A Weekend at Edward's...
"Do not jump into your automobile next June & rush out to the canyon country ... In the first place, you can't see anything from a car; you've got to get out of the god-damned contraption & walk, better yet crawl, on hands and knees, over the sandstone & through the thornbush & cactus. When traces of blood begin to mark your trail, you'll see something, maybe. Probably not. In the second place, most of what I write about in this book is already gone or going fast. This is not a travel guide but an elegy. A memorial. You're holding a tombstone in your hands. A bloody rock. Don't drop it on your foot — throw it at something big & glassy. What have you got to lose?"
— Edward Abbey, Desert Solitaire

The greater Moab area certainly doesn't belong to Edward Abbey, but his writings about it parallel my feelings pretty well. I spent last weekend in and around the Moab area sight seeing.
Friday I went for a hike through the fisher towers area. A climbing party happened to be rapelling a route called Ancient Art, and I stopped for a photo.

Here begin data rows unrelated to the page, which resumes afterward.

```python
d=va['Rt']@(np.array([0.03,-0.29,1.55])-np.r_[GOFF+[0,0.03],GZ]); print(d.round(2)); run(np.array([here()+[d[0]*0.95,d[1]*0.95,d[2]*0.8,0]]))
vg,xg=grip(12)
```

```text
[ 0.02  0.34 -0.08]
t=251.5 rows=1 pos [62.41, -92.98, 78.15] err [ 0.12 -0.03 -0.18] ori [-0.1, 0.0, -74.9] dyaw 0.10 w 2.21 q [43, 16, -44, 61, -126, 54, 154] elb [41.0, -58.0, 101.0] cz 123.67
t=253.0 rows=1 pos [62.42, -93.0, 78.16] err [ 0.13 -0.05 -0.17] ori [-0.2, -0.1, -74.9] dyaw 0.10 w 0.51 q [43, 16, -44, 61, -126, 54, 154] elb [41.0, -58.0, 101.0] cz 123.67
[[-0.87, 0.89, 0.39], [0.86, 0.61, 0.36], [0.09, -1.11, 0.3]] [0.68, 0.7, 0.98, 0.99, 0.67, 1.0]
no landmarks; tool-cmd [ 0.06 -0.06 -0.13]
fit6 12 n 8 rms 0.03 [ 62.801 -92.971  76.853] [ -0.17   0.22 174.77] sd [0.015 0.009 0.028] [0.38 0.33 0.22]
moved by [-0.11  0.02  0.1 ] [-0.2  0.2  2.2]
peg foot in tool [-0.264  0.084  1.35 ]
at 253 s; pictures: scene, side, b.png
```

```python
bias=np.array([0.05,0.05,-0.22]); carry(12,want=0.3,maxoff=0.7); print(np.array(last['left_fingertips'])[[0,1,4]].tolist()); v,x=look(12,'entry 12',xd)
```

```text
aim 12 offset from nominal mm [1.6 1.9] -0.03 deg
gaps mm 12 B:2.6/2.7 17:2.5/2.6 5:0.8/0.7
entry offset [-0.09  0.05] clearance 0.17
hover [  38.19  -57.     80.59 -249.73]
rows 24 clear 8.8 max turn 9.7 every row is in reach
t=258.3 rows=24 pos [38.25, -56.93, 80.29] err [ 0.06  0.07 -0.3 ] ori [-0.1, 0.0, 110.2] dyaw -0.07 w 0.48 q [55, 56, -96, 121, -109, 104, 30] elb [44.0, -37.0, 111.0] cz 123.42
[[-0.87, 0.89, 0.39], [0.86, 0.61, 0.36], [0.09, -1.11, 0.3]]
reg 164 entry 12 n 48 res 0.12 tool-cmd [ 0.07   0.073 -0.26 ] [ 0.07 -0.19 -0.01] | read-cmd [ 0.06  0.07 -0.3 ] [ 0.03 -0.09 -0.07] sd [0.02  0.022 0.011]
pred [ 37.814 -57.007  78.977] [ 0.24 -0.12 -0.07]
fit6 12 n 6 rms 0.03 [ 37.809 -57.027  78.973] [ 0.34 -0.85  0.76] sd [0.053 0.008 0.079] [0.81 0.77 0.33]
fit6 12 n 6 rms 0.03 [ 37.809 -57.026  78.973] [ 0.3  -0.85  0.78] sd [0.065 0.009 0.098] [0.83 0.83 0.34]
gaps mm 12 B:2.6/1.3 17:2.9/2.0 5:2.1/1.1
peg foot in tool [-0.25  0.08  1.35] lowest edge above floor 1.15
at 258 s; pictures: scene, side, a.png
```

Like much of the desert, the Fisher Towers area is usually filled with complete silence. Silence so still it's quite loud in your ears. It's a silence that's rarely experienced anymore. We get used to the drone of the refrigerator, the low grade hum of the hot water heater. Even a home in the middle of nowhere isn't silent.
Coupled with the silence is the acoustics in the area. Climbers can talk in a normal tone of voice to hikers hundreds of feet away. You can hear the wing beats of a raven a few cliffs away.
I wanted to hit all my favorites, so in the afternoon I stopped by Dead Horse Point. The light wasn't flattering, but the scene was still sufficiently impressive.

After Dead Horse, it was a race out on Mineral Bottom Road to the Horsethief Canyon area. Much like Dead Horse only on a smaller scale, the Mineral Bottom area is really special to me due to the camping and flying I've done with friends in the area. I've been coming to the cliff since 2000. The best camping spot I know.

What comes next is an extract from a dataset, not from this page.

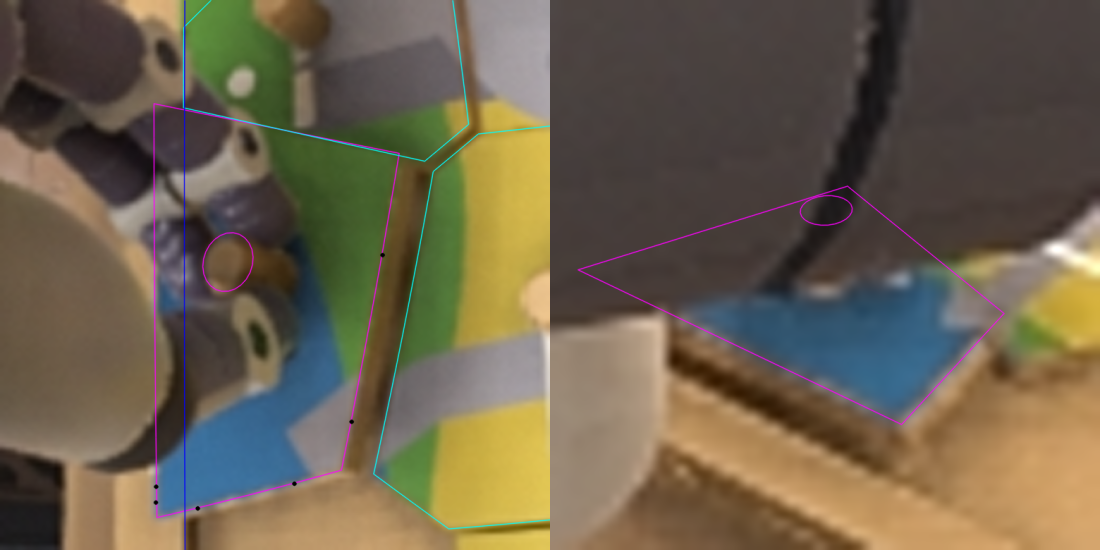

Walked out to the cliff with the dog to share a "sundowner" - We spent the last light enjoying the mirror finish on the Green R. and surrounding red rock cliffs.
After hiking back to the car, we decided to have a bit of a fire as camping parties had left quite a bit of firewood. We waited until the stars came out in the moonless sky before extinguishing the remaining flames and heading back toward town.

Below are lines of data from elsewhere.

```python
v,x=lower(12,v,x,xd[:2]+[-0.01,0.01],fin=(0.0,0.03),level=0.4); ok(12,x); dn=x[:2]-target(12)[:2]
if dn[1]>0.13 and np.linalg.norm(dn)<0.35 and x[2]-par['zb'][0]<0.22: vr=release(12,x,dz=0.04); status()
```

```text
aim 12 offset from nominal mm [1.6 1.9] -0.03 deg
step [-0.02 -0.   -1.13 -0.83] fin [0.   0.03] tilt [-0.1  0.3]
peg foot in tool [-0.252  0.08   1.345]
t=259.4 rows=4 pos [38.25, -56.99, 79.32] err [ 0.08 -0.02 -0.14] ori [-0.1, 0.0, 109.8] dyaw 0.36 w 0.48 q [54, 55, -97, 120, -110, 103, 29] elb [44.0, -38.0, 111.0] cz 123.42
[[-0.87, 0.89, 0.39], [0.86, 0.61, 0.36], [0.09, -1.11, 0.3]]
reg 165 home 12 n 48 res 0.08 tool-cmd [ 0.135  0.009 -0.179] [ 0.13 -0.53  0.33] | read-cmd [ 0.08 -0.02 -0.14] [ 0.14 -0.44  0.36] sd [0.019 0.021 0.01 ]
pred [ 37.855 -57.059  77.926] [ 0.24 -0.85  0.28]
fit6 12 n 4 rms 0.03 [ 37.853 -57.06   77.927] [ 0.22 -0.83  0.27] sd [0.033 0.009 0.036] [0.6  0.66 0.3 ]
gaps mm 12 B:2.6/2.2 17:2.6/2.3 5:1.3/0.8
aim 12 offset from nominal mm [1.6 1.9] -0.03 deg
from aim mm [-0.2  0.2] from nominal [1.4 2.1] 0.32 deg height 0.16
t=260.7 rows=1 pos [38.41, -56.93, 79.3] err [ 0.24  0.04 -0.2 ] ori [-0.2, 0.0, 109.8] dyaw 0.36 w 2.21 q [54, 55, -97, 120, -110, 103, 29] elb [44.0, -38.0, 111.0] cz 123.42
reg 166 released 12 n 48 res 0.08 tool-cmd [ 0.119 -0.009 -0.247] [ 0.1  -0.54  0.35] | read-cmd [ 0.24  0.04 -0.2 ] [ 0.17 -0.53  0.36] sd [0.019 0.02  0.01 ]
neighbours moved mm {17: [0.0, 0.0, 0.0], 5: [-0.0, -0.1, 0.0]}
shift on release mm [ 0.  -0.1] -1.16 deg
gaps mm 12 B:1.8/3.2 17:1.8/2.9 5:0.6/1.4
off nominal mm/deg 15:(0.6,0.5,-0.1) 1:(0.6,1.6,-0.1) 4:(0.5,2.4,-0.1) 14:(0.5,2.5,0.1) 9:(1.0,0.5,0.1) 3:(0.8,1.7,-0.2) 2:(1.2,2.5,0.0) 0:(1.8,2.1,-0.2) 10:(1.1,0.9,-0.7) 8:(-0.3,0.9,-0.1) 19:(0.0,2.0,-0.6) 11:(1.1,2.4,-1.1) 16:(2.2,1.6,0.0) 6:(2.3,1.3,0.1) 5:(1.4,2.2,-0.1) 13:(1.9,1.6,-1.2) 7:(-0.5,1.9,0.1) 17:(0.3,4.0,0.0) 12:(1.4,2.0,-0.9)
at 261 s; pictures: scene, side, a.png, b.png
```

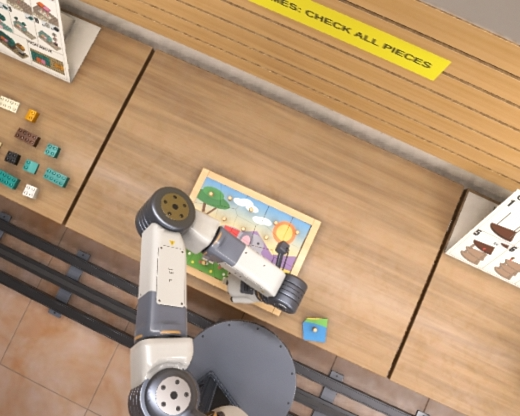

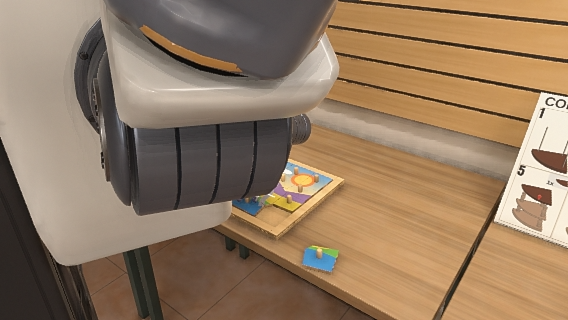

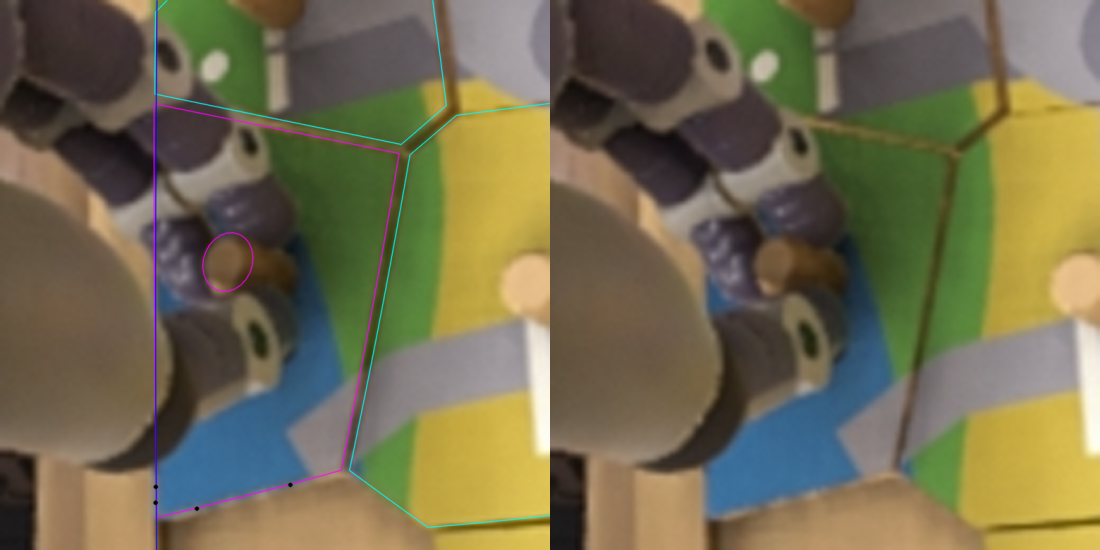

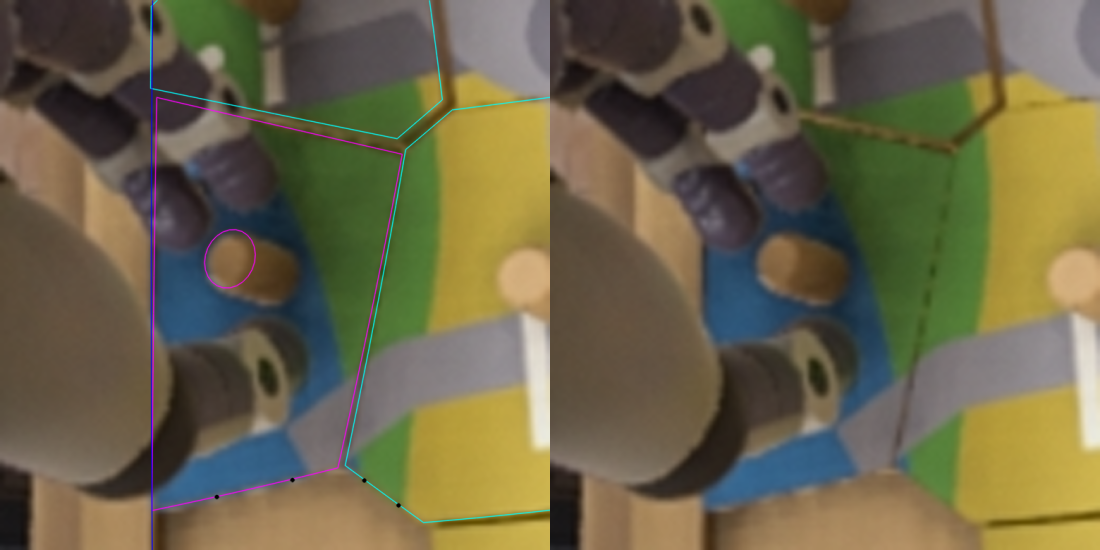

Like the silence, the stars are more profound in the desert. Far away from light pollution, the moonless sky lets you see deep into the universe. Constellations get lost among the more distant stars easily visible in the pure darkness. Don't stare too long though - you're liable to get lost in your own insignificance.


4 Comments:
I see two chairs OB.....tell me something....BPBONO
KoZmO needed a chair...
YOU tell ME something Bono - que pasa?
???
OB
what a beautiful place
Do you have a real job? Cracking piccys keep it up. Its helping the winter go by in my little victorian office.